Before I changed jobs in the Navy, I was stationed on an amphib ship. They were getting ready to change the rules and stop 'frapping' lines the old fashioned way. It wasn't my department, but I volunteered - I was one of the last to get to do it. You put on a safety harness with a line tied to you, and you step over the rail and straddle one of the triple lines that go down to the pier (On our ship that was about 90' up off the fo'c'sle. There's a safety rope lashed under - and in a good wind/waves the ropes are opening and closing (trying to crush your junk) and you're getting swung up/down/sideways. You slide down the line to the pier - making half hitches every 8-10" with 'small stuff': nylon line so you can gauge/adjust the lines so they're all taking the same strain, losing a good chunk of skin/meat on your inner thighs... Good times :)

/been decades since I touched a draw-shave, froe, or adze. They were really good at what the were designed for - and built to last. My parents had a bunch of old farm and carpentry tools when I was a kid... wish I'd paid attention to where they put some of them - like the lard press.
 
2012-11-12 09:26:04 PM

SmokeyS: Epic brag


My cousin has been planting them all his life.
Our family made millions in coal and Iron.
He inherited 6.5 mil. and reclaims strip mined land with the money.
 
2012-11-12 09:27:30 PM

SteelDraco: and not come back until I had a bag full of thistle heads


I got paid by the unbroken roots.
 
2012-11-12 10:57:58 PM

Gortex: Parmenius: I have an adze.
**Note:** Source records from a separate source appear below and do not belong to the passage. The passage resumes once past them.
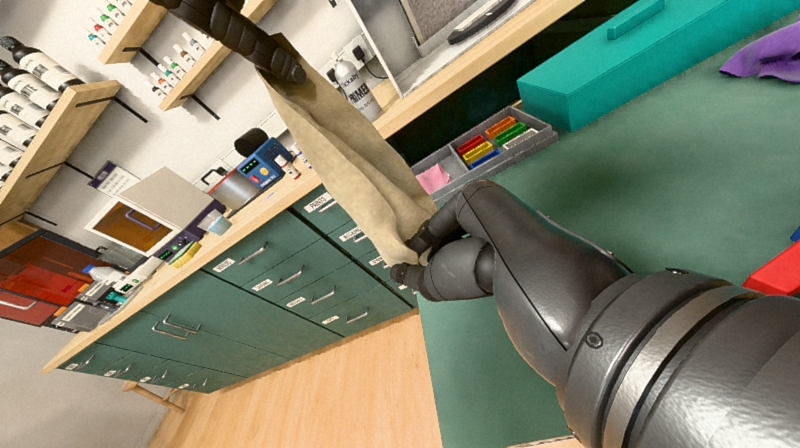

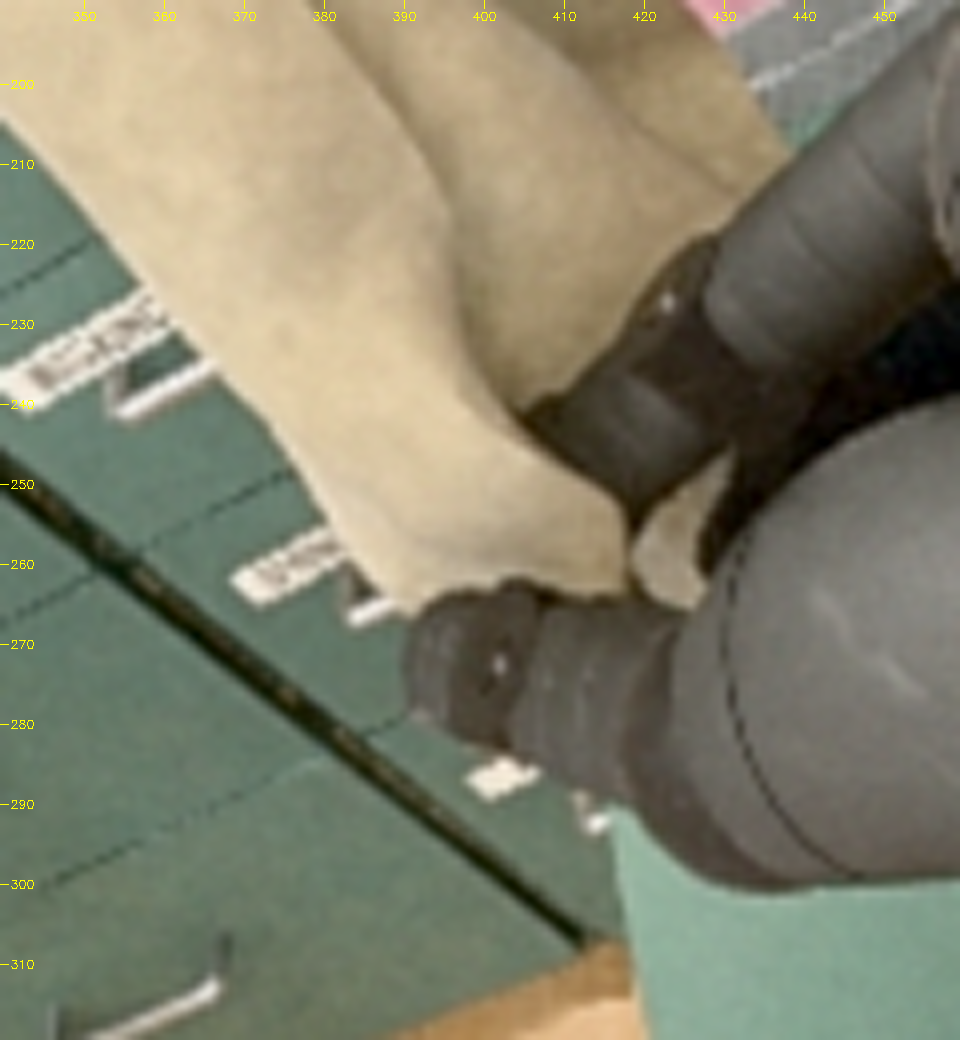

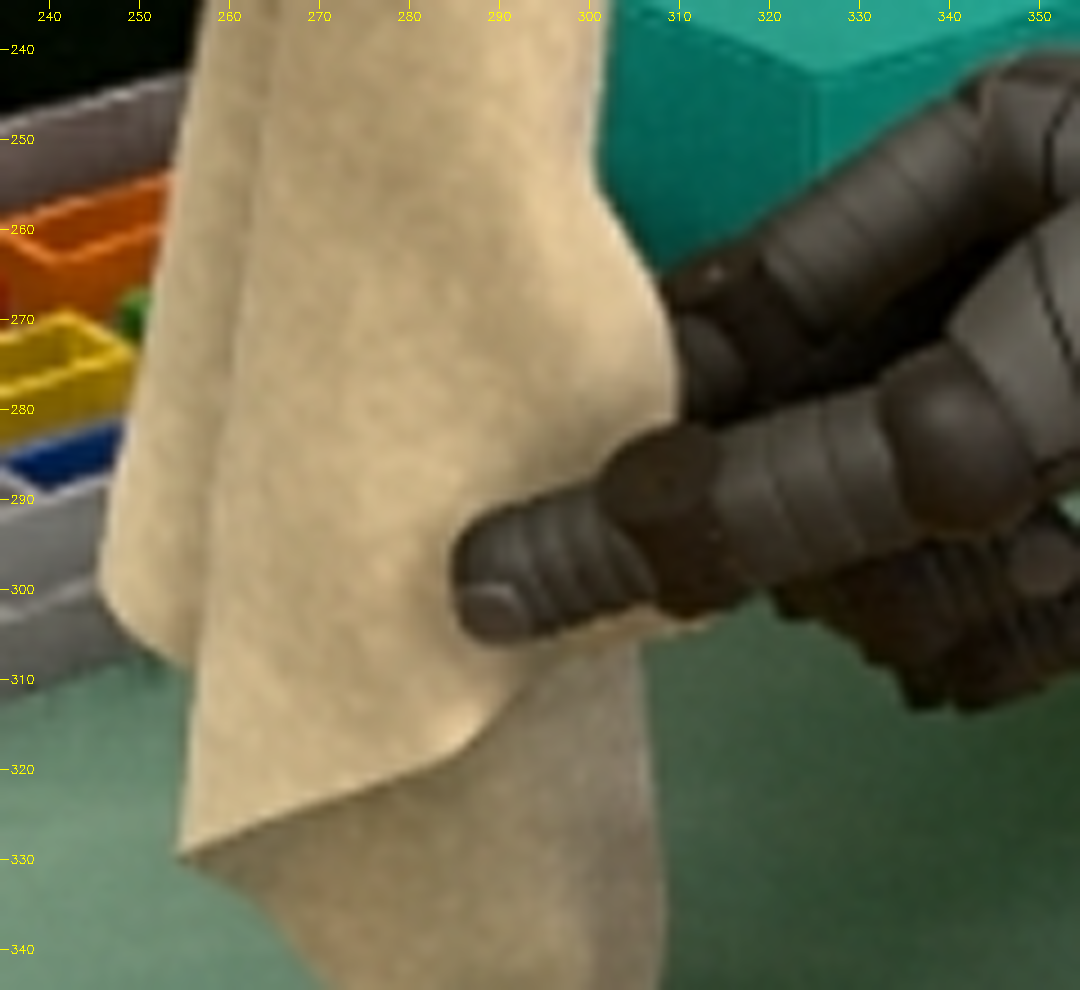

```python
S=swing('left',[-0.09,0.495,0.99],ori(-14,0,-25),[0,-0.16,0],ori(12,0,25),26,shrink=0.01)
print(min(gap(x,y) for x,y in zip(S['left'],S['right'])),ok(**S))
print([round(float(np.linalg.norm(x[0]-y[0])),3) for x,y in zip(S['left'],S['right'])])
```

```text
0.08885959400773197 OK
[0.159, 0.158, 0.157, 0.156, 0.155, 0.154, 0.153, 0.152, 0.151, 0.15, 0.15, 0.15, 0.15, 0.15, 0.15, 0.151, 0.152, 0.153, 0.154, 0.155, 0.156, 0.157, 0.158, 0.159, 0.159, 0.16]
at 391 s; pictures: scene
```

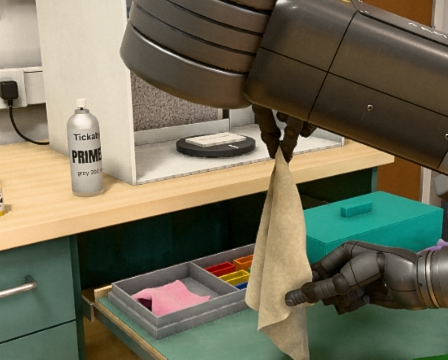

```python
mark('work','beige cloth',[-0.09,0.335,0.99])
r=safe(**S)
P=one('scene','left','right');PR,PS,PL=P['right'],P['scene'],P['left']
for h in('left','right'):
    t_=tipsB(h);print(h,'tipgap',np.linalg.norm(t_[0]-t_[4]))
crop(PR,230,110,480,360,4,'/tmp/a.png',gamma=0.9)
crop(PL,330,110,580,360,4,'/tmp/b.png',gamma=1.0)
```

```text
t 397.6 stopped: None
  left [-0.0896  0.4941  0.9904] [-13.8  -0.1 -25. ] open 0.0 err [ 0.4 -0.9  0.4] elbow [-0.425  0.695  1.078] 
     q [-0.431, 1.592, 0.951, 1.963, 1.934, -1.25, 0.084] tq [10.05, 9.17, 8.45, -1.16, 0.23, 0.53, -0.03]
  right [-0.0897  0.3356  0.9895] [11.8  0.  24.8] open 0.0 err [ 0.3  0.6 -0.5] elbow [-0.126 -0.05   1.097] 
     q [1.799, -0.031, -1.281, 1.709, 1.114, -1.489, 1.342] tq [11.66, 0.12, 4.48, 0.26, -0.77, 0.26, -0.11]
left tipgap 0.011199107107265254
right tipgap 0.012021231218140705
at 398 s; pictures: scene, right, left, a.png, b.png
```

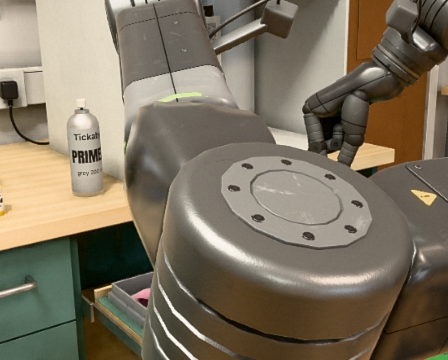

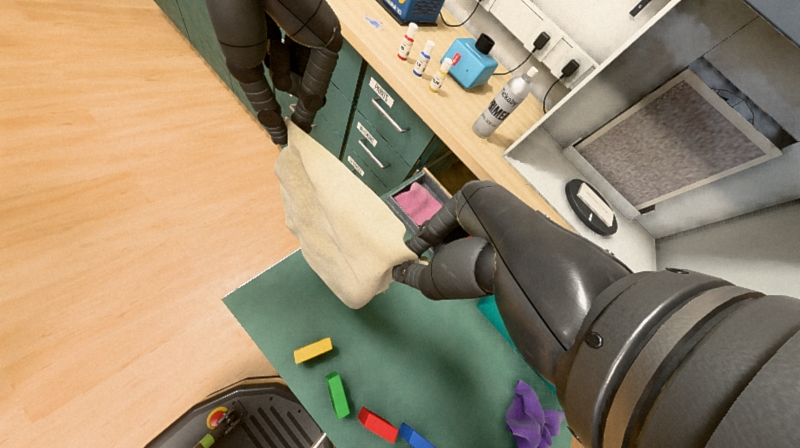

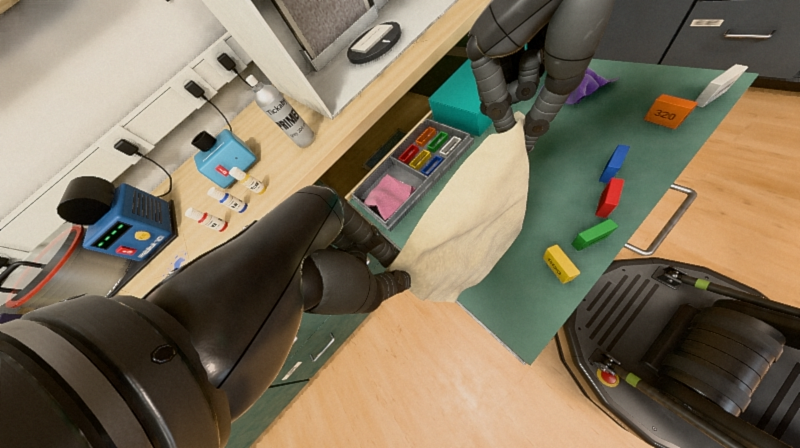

It's good for taking out shrubs and roots.

I'm pretty sure what you have is a Mattock, then. Two adze blades, with one turned 90 degrees. One of the most useful garden tools I've ever come across.


I had to check - you're right, it's a mattock. Good call!
 
2012-11-12 11:13:04 PM

vudukungfu: SmokeyS: Epic brag

My cousin has been planting them all his life.
Our family made millions in coal and Iron.
He inherited 6.5 mil. and reclaims strip mined land with the money.


Now you're just rubbing it in!
 
2012-11-13 01:12:29 AM
This thread made me take down the scythe and dance around with it a bit, probably scaring the hell out of the neighbors. After a few tweaks on the secondary handles I found out two things:

A) it requires a hell of a lot of upper body strength.
B) whoever curves scythe handles has at least as much talent as piano benders.
 
2012-11-13 03:15:42 PM

Tired_of_the_BS: A good Scrabble word: a seaman's tool for working large rope (hawser). Usually a wooden cone you use like a marlinspike on larger material... It's called a fid. A more 'specialized' tool is used for ply-split braiding - a gripfid.


Similar tools, with the same names, are used in leatherworking - I use a fid when I'm braiding leather, to pick & tighten braids. Comes in handy.